Bu dava, antitröst sorunları nedeniyle Google’a karşı açılan birkaç davadan biri. Bir başka davada Adalet Bakanlığı, Google’ı Chrome tarayıcısını satmaya zorlamak için, şirketin çevrimiçi aramayı yasadışı olarak tekelleştirdiğine dair dönüm noktası niteliğindeki bir kararı kazanmaya çalışıyor.
Google kaç pazarda tekel?
Davada en çok tartışılan konulardan biri, Google’ın reklam teknolojisi pazarındaki faaliyetlerinin kaç farklı piyasayı kapsadığı. DOJ, Google’ın üç ayrı reklam pazarında tekel olduğunu savunuyor: yayıncı reklam sunucuları, reklam borsaları ve reklamveren ağları.
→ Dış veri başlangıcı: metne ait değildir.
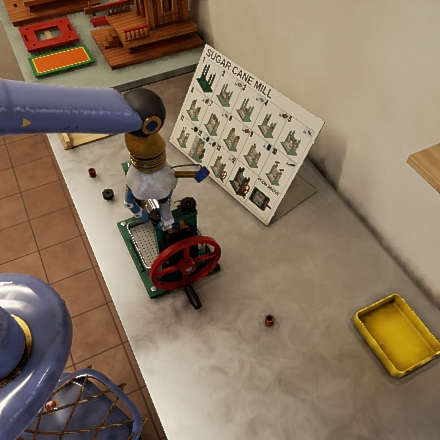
Adalet Bakanlığı avukatı Aaron Teitelbaum, “Google bir, iki, üç kez tekelci. Şirketin “iç belgeleri bunun bir değil üç pazar olduğunu açıkça ortaya koyuyor.” dedi. DOJ, özellikle Google’ın yayıncılarla kurduğu bağları ve AdX reklam borsası ile DFP reklam sunucusunun entegre yapısını eleştirerek tekelci davranışların kanıtlarını ortaya koyduğunu savunuyor. DOJ avukatı Aaron Teitelbaum, Google’ın Unified Pricing Rules (UPR) gibi uygulamalarının tek bir pazar olsa bile tekel gücünün açık bir göstergesi olduğunu ifade etti.
Google’ın savunması: “Refusal to Deal” ilkesi
Google, ikinci büyük yasal silahında 2004 tarihli Verizon v. Trinko davasına atıfta bulunarak, şirketlerin rakipleriyle iş birliği yapmaya zorlanamayacağını savundu. Google, ürünlerinin diğer reklam teknolojileriyle halihazırda uyumlu olduğunu ve yasal zorunlulukların müşteri tabanını “ortak mülk” haline getireceğini öne sürdü. DOJ ise bu argümana karşı çıkarak, Google’ın davranışlarının büyük ölçüde kendi müşterileriyle ilişkili olduğunu, yani tekelci bir tavır sergilediğini savundu.
Google savunmasını yaparken, kendisini mahkeme salonlarına takip eden bir suçlamayla da karşı karşıya: sohbet mesajlarını kasıtlı olarak sildiği iddiası. DOJ, Brinkema’nın silinen mesajların ne söylediği konusunda şüpheye düştüğü her yerde olumsuz bir çıkarım yapmasını istiyor – başka bir deyişle, silinen mesajların Google’ın davası için kötü görüneceğini varsayıyor.